Our tendency is to feel that our authority is being threatened and anger is a common response to this threat, so our first reaction is often to posture ourselves for a fight. It’s a natural reaction when we feel threatened, so one of the things we practice in Positive Parenting is softening and responding. Children won’t hear us until they feel heard themselves, so when we try to shut down their feelings or their voices, they naturally push back, and we find ourselves locked in a power struggle that no one really wins. However, by meeting our child with empathy, we can reset the tone of the interaction. It may be something as simple as, “I hear you” or “I understand.” When spoken genuinely, empathy is a powerful diffuser of power struggles because it communicates “I understand you and I’m on your side.”
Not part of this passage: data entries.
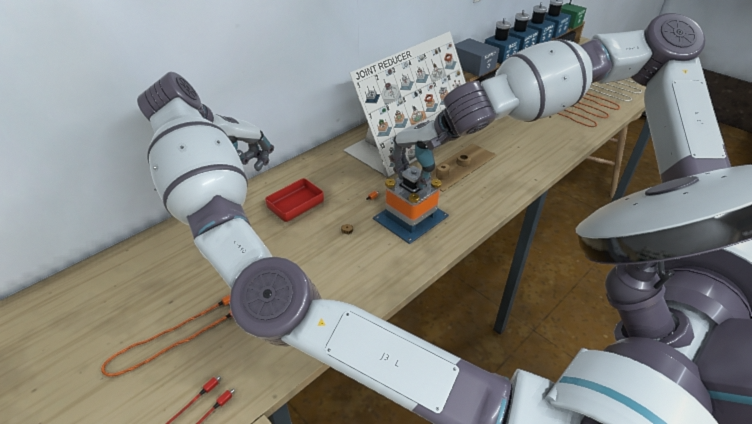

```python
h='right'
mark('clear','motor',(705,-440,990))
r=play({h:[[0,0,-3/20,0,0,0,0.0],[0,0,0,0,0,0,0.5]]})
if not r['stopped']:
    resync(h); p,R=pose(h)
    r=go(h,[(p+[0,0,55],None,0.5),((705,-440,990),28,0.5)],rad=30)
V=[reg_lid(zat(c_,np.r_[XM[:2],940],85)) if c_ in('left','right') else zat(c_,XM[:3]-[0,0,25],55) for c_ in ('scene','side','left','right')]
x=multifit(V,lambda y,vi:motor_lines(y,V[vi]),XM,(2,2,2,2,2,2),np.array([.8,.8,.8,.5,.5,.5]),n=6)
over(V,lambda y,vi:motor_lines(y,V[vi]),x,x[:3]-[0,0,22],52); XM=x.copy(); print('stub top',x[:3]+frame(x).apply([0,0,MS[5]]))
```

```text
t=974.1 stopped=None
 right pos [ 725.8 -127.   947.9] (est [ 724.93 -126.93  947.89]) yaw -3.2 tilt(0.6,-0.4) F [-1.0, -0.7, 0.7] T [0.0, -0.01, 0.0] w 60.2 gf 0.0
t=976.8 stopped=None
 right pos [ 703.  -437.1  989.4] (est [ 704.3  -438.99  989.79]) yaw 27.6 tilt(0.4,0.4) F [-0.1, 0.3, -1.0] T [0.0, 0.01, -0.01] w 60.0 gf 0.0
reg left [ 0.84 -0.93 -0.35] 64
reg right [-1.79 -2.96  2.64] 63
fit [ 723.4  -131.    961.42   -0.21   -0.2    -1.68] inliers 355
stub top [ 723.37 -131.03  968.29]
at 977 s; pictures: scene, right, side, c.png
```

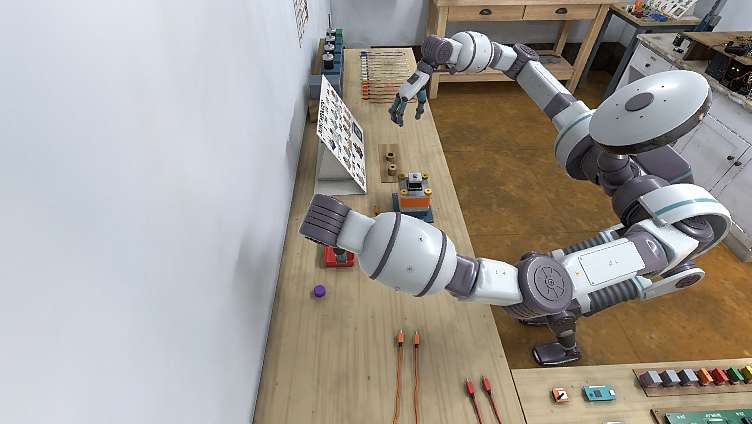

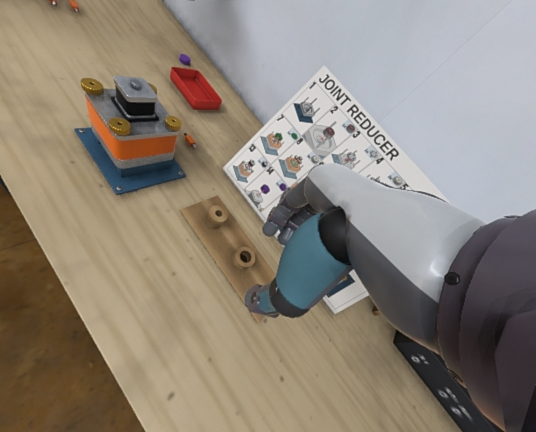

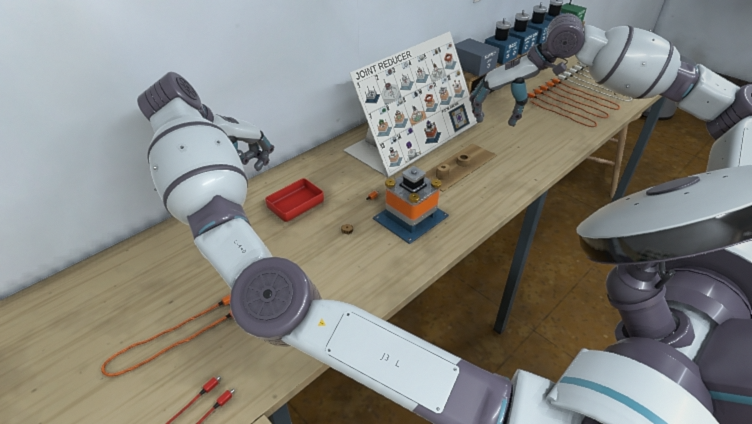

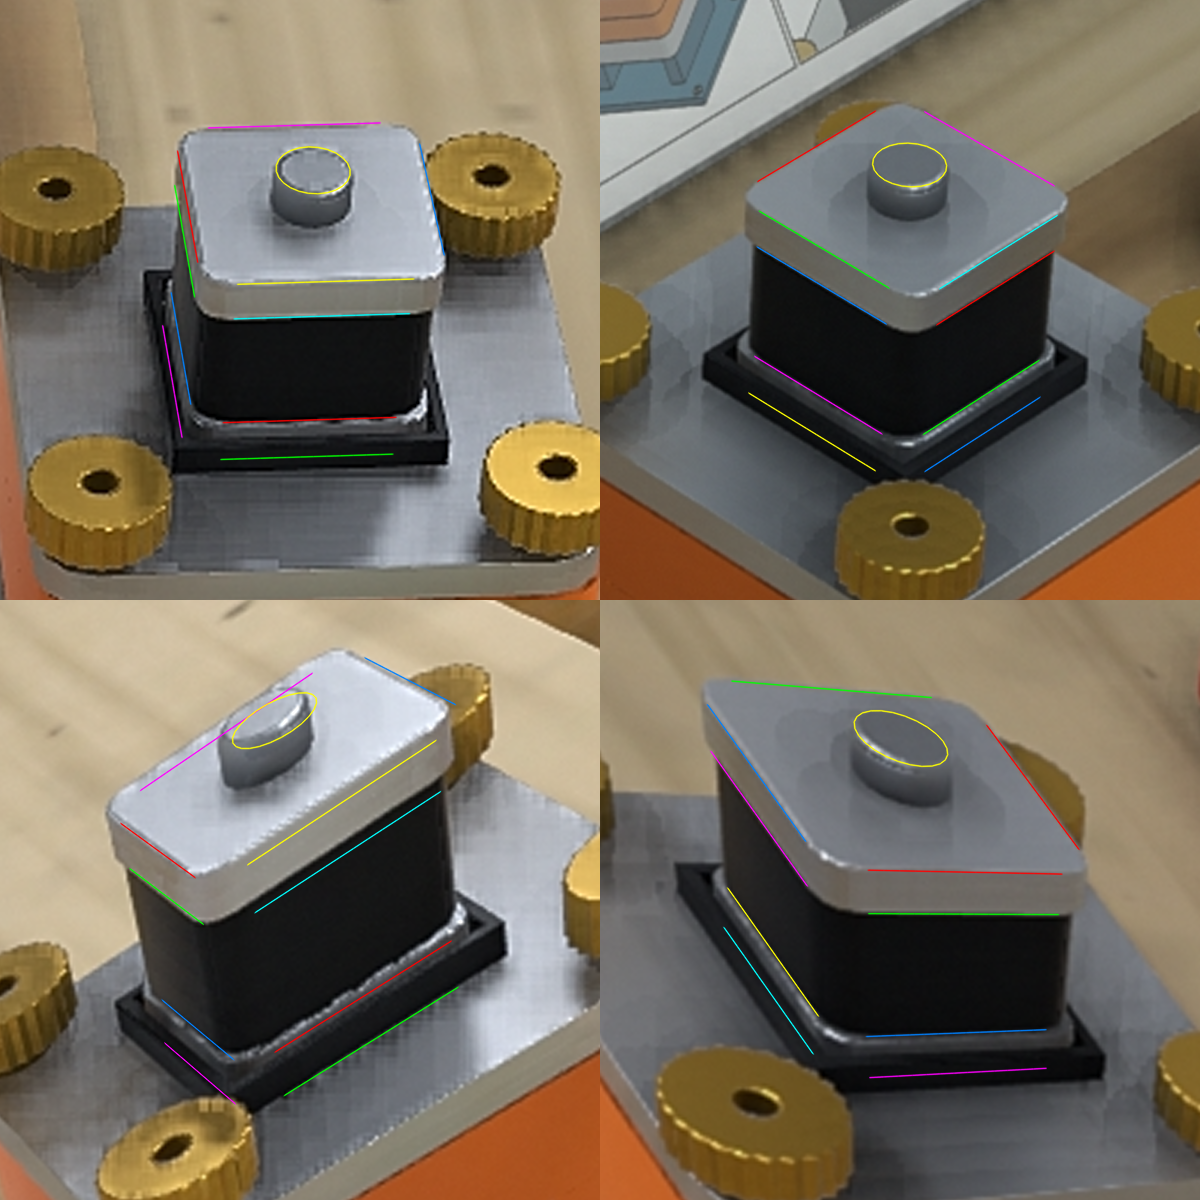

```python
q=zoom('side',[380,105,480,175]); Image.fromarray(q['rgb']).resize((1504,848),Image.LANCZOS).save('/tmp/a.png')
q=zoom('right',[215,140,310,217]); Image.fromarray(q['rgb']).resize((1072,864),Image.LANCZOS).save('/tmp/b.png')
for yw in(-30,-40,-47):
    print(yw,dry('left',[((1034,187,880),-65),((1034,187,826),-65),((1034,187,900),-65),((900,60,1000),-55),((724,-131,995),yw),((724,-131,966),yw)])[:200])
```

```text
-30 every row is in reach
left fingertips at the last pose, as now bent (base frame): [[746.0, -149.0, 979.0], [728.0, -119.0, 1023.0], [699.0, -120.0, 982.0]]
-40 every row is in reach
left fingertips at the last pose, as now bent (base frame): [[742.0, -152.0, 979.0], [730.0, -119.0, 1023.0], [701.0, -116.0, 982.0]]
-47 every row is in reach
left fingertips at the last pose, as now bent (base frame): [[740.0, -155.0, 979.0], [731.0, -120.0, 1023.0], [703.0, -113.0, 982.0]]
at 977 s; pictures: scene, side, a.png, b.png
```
My advice is to offer a reasonable choice or alternative. Kids hear no a lot, and many of those no’s are necessary. However, it is very frustrating to be told no all the time and to have so little control over your own life. Is there an alternative you could offer that makes you both happy? Sometimes I think we are afraid that offering choices and negotiating are signs of weak parenting and we are afraid these actions compromise our authority, but I believe it shows kids that we respect them as individuals, and this inspires them to respect us more.
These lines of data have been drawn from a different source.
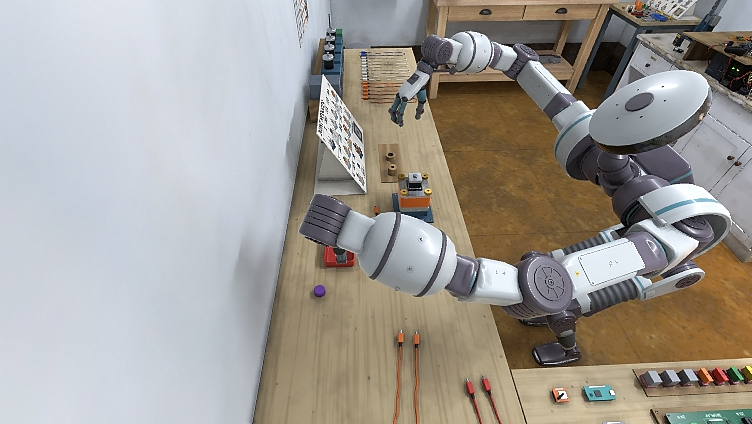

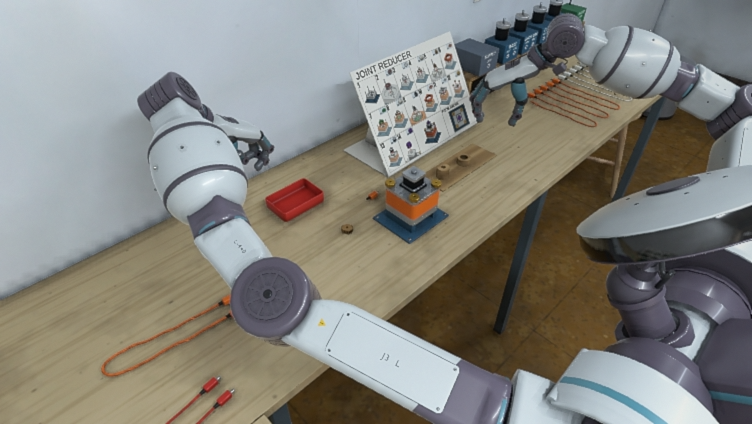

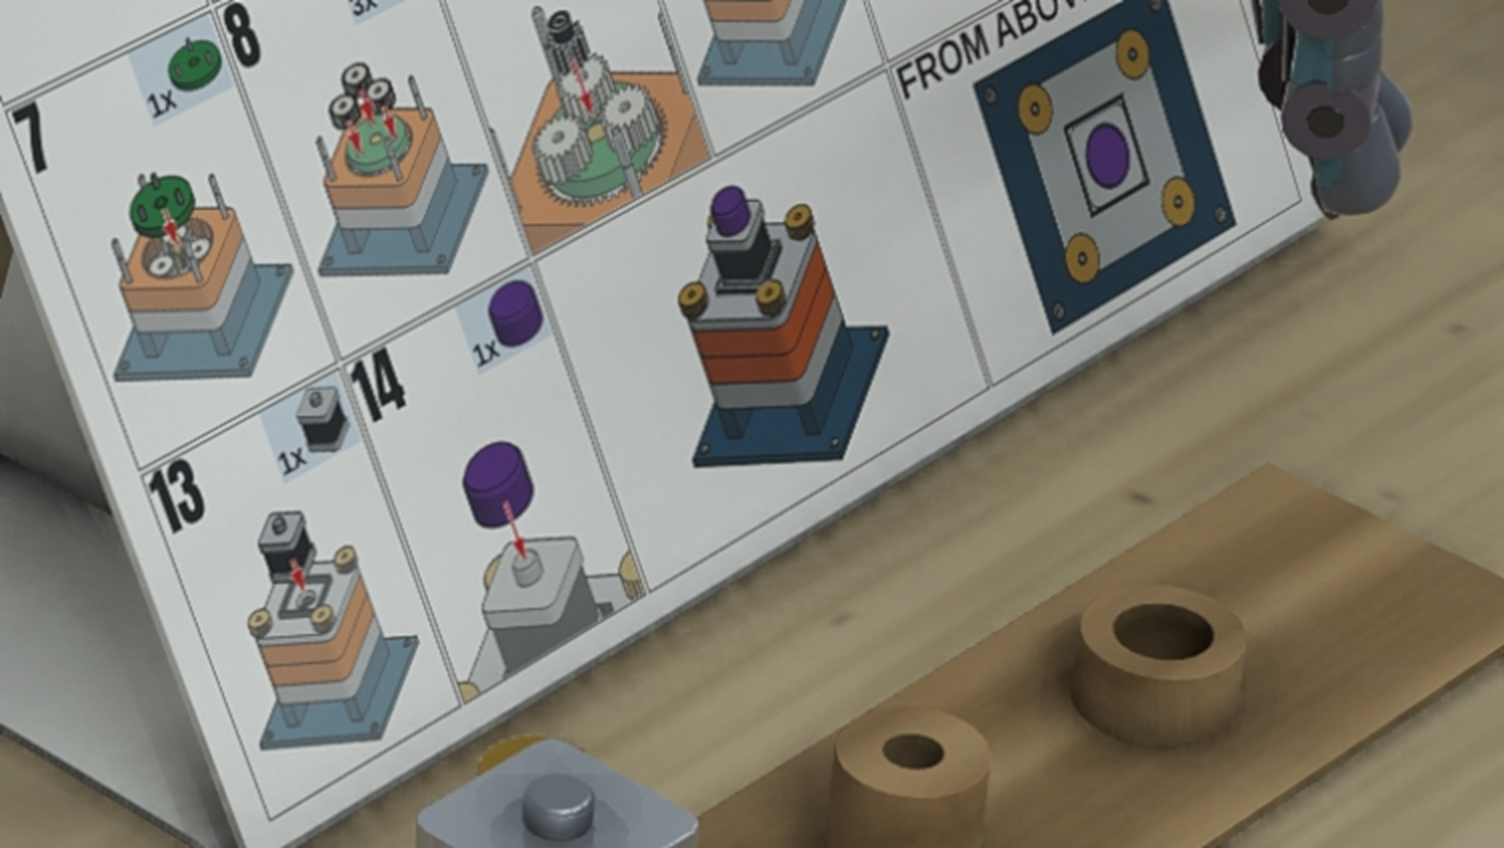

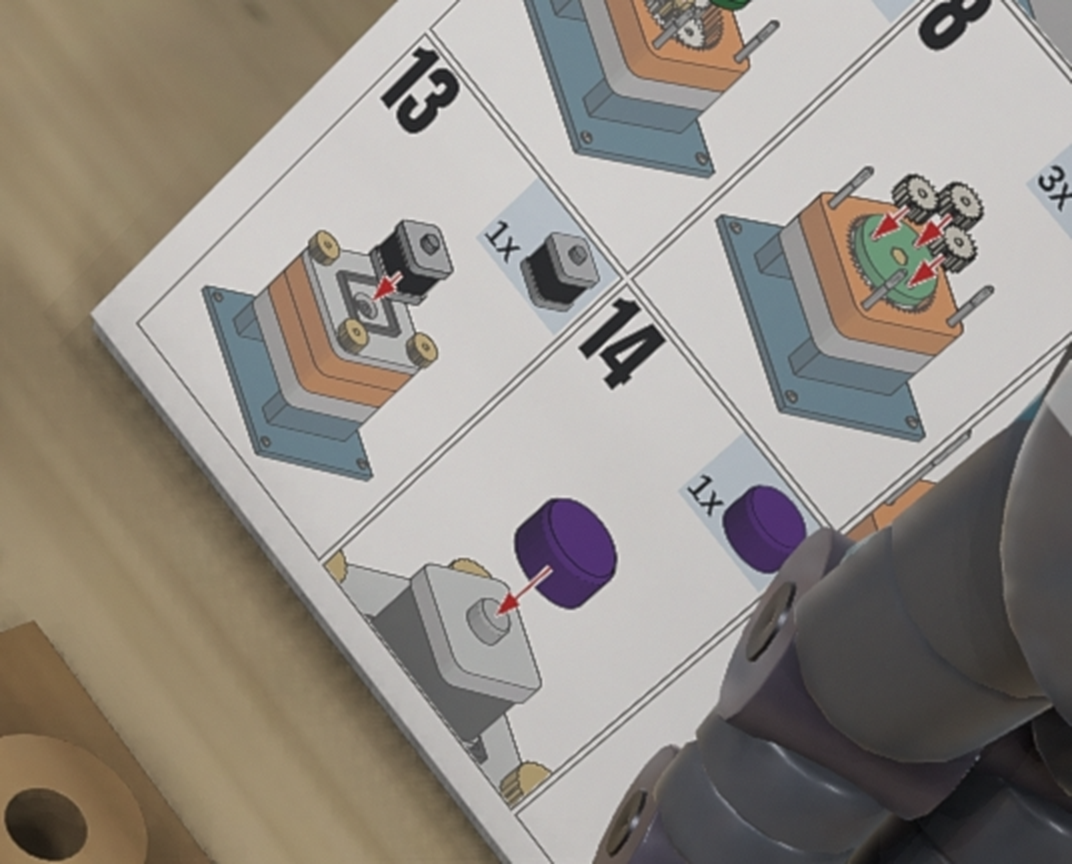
Another tip is to disengage without disconnecting. When disengaging from a power struggle, we are effectively ending the conversation with a “that’s final.” However, there are two ways to do this, one that disconnects and one that invites connection. As you might imagine, “Because I said so and that’s final! One more word about it and you’re grounded!” might be effective at ending the power struggle (or it might not!) but it leaves the relationship with your child on shaky ground. We can stick to our guns and say the same thing but in a way that isn’t so harsh. Instead, try saying “I love you too much to argue with you, so let’s not discuss this any further. If you need to take some time to cool off, you can. When you are ready, I’d love for you to come and find me.” This communicates I’m not willing to change my position but I still love you and I want you around, and those last two messages are vital to a strong connection and to a child’s self-worth.